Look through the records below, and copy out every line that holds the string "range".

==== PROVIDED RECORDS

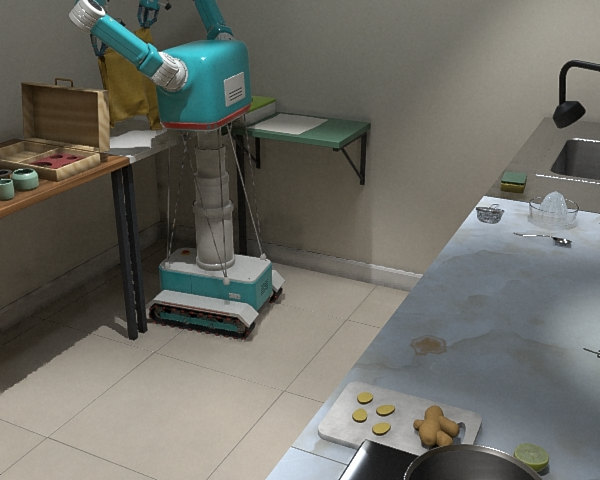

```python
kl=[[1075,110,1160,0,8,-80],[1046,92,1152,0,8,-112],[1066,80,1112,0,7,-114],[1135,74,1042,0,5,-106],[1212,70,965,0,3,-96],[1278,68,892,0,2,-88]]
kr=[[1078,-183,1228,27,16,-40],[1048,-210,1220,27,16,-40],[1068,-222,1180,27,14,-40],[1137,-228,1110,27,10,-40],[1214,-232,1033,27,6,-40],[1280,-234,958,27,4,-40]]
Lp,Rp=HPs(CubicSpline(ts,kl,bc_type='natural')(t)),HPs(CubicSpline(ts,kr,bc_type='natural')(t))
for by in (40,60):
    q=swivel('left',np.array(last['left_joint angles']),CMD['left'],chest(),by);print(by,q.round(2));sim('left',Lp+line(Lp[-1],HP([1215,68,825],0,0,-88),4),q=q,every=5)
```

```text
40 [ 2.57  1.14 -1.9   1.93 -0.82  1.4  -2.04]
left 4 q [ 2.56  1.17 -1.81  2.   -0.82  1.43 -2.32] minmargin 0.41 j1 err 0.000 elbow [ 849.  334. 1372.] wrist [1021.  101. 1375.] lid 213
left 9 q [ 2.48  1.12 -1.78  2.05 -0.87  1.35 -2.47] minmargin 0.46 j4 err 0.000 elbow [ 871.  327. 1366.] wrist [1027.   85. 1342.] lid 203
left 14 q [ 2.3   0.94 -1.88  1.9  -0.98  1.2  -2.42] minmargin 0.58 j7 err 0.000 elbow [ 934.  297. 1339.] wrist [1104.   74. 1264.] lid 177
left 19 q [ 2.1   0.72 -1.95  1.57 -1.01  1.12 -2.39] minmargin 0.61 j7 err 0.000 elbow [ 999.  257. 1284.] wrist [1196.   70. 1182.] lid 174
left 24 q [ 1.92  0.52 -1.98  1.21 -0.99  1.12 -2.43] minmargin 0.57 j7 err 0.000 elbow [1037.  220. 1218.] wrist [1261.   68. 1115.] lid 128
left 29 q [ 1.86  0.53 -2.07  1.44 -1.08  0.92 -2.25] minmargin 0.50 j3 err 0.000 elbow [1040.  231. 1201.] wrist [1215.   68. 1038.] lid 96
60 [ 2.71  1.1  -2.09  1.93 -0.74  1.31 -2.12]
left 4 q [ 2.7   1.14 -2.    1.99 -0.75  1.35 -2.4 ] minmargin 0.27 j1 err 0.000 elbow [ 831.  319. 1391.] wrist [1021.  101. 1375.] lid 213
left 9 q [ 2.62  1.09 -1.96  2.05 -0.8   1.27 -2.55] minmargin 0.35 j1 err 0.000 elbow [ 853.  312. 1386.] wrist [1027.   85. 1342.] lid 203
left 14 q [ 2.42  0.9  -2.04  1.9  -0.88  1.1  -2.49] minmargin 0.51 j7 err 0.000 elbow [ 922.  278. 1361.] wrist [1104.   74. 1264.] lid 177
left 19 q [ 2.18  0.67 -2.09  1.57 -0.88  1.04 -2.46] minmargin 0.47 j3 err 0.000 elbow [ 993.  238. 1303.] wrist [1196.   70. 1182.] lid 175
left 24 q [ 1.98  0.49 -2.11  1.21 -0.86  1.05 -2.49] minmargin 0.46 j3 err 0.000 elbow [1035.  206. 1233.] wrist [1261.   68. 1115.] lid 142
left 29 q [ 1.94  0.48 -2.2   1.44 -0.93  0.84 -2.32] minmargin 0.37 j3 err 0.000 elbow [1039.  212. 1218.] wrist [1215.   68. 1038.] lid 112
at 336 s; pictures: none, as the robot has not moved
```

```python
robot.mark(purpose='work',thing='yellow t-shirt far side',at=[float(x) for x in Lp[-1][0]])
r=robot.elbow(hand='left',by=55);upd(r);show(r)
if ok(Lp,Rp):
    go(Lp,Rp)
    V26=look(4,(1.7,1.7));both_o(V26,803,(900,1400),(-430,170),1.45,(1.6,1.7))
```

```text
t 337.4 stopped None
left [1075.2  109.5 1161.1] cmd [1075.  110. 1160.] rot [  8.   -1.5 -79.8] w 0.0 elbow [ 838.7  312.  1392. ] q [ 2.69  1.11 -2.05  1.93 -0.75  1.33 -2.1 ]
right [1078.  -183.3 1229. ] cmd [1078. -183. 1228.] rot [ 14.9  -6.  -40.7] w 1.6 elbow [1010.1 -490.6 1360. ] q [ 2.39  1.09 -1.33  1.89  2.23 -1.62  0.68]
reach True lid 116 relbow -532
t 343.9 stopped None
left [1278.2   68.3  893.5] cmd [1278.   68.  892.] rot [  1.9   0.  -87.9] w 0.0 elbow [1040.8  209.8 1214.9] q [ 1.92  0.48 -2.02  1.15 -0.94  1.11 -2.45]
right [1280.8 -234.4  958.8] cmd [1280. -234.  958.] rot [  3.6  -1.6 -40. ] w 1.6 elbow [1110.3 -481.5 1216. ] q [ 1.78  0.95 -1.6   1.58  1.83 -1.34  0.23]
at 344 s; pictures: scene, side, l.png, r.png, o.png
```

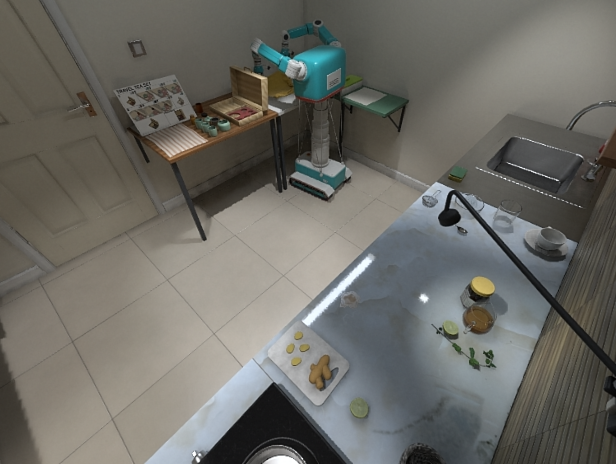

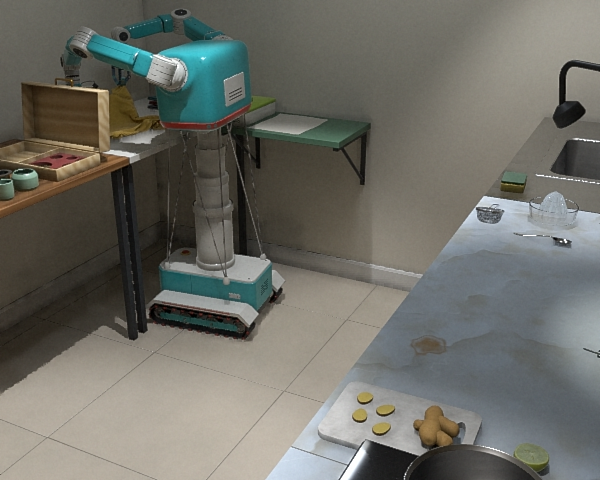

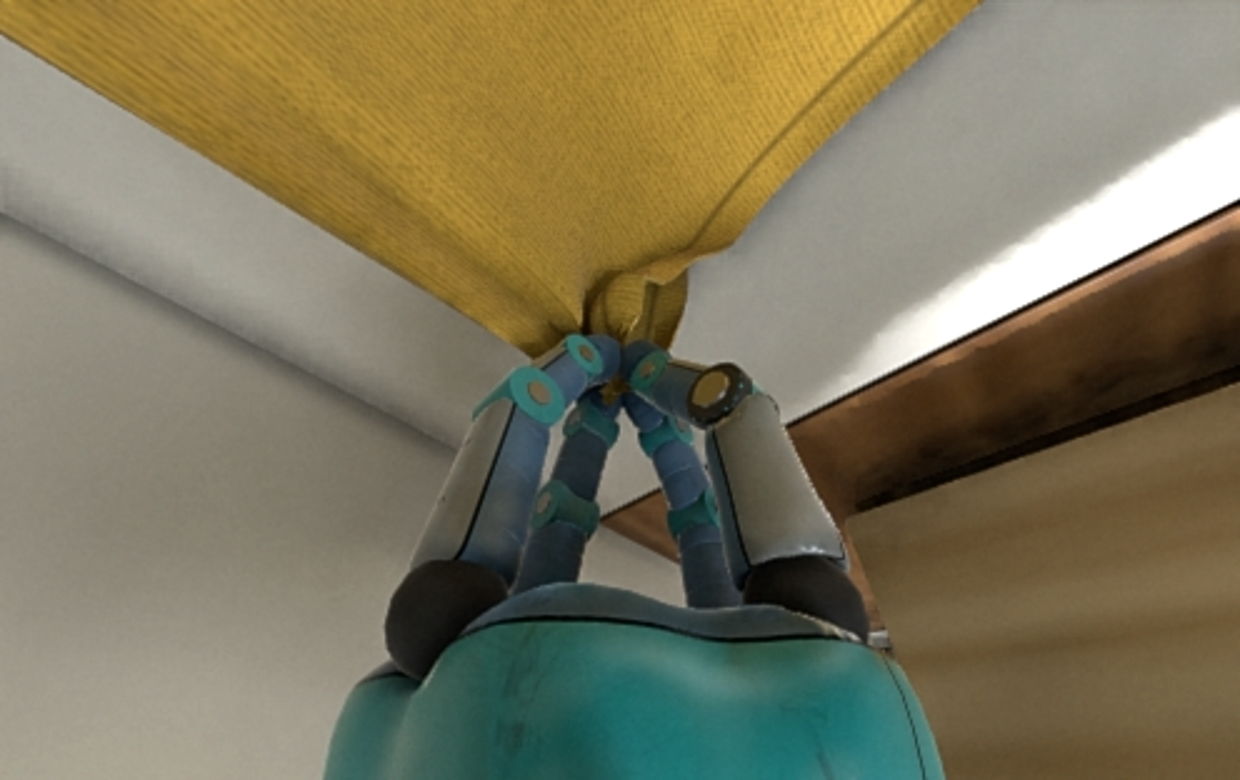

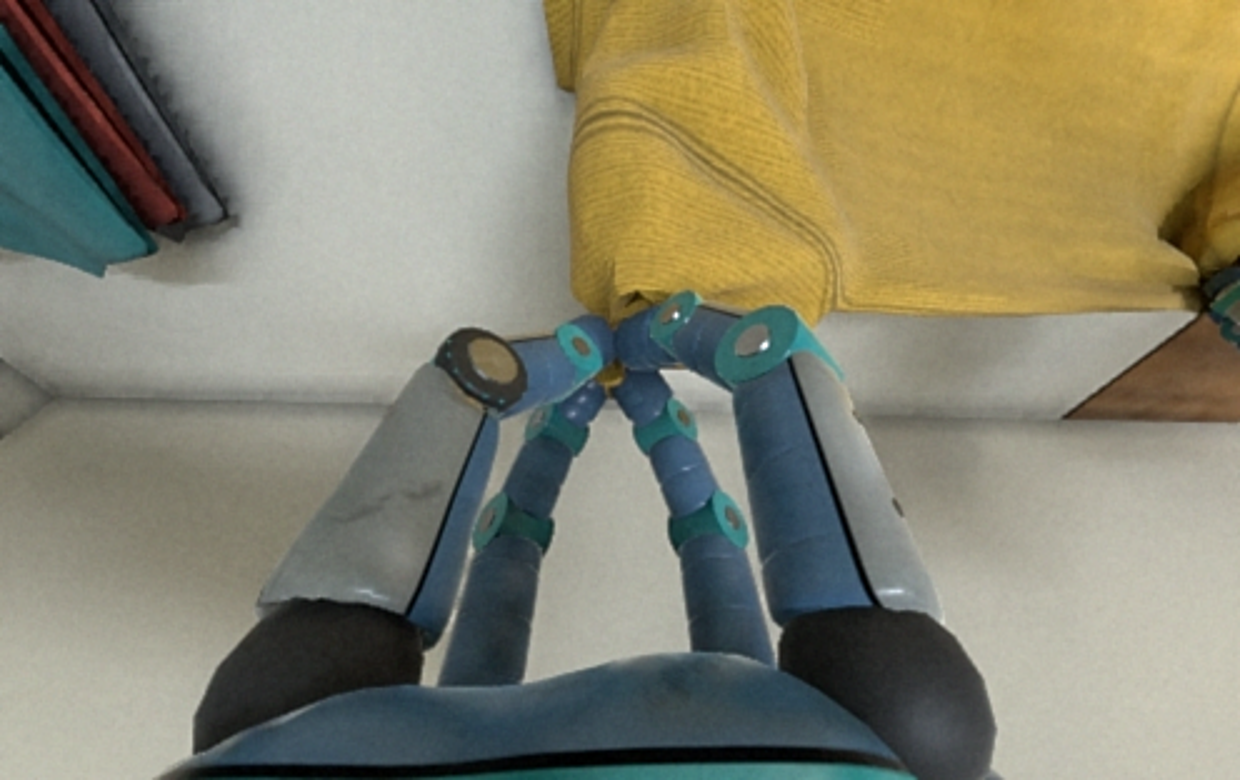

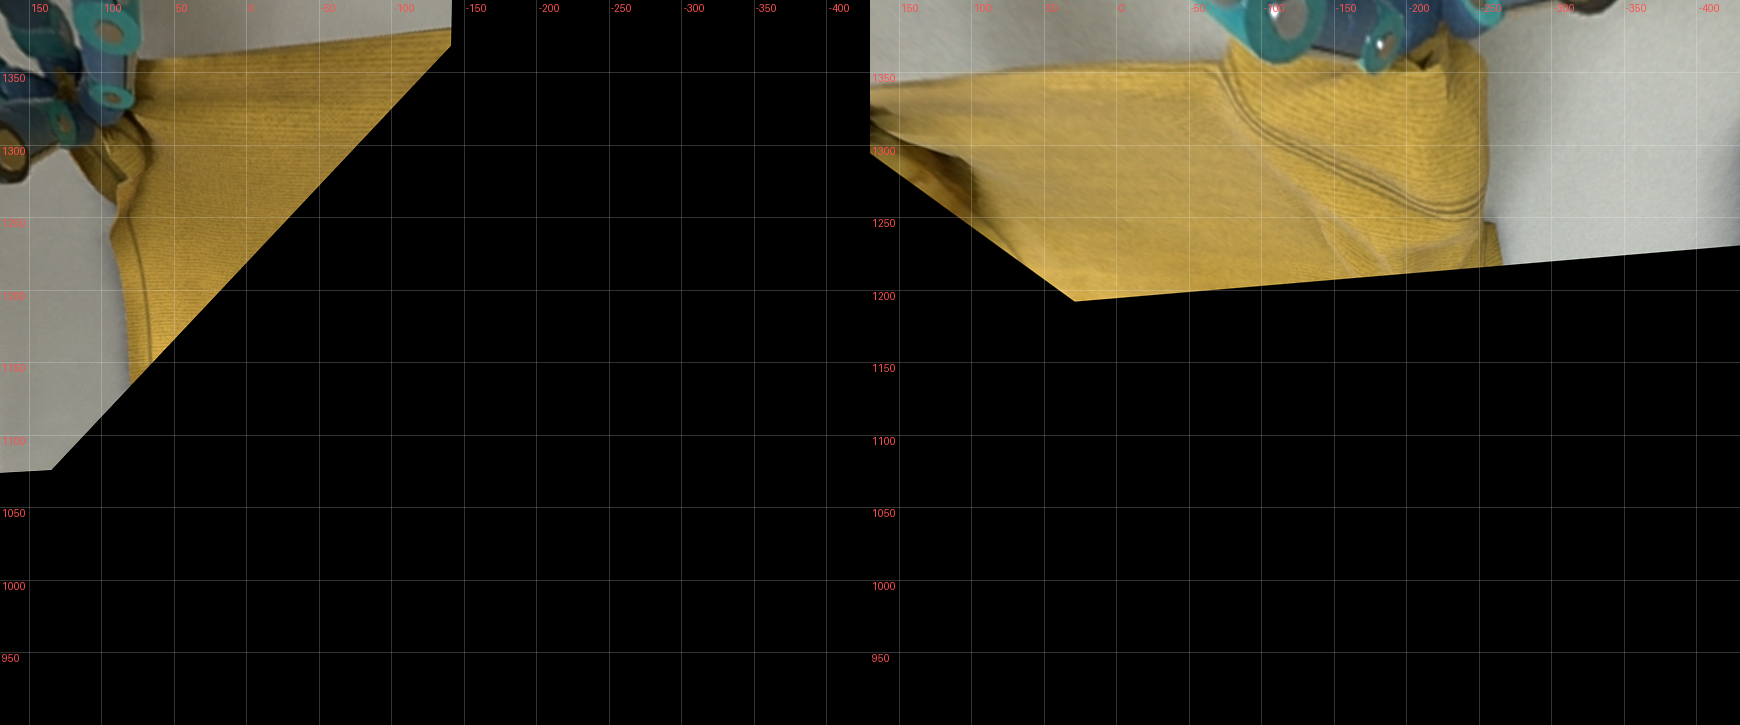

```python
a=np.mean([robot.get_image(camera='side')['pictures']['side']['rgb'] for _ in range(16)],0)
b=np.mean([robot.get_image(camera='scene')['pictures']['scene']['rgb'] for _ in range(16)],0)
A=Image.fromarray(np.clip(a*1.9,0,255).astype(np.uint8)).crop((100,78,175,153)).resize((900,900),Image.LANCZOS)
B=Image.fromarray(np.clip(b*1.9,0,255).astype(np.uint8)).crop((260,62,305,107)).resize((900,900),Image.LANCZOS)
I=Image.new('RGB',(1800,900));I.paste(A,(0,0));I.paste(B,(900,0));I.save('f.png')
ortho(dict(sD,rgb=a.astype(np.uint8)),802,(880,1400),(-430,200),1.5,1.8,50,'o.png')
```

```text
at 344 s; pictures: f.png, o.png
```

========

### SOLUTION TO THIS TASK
a=np.mean([robot.get_image(camera='side')['pictures']['side']['rgb'] for _ in range(16)],0)
b=np.mean([robot.get_image(camera='scene')['pictures']['scene']['rgb'] for _ in range(16)],0)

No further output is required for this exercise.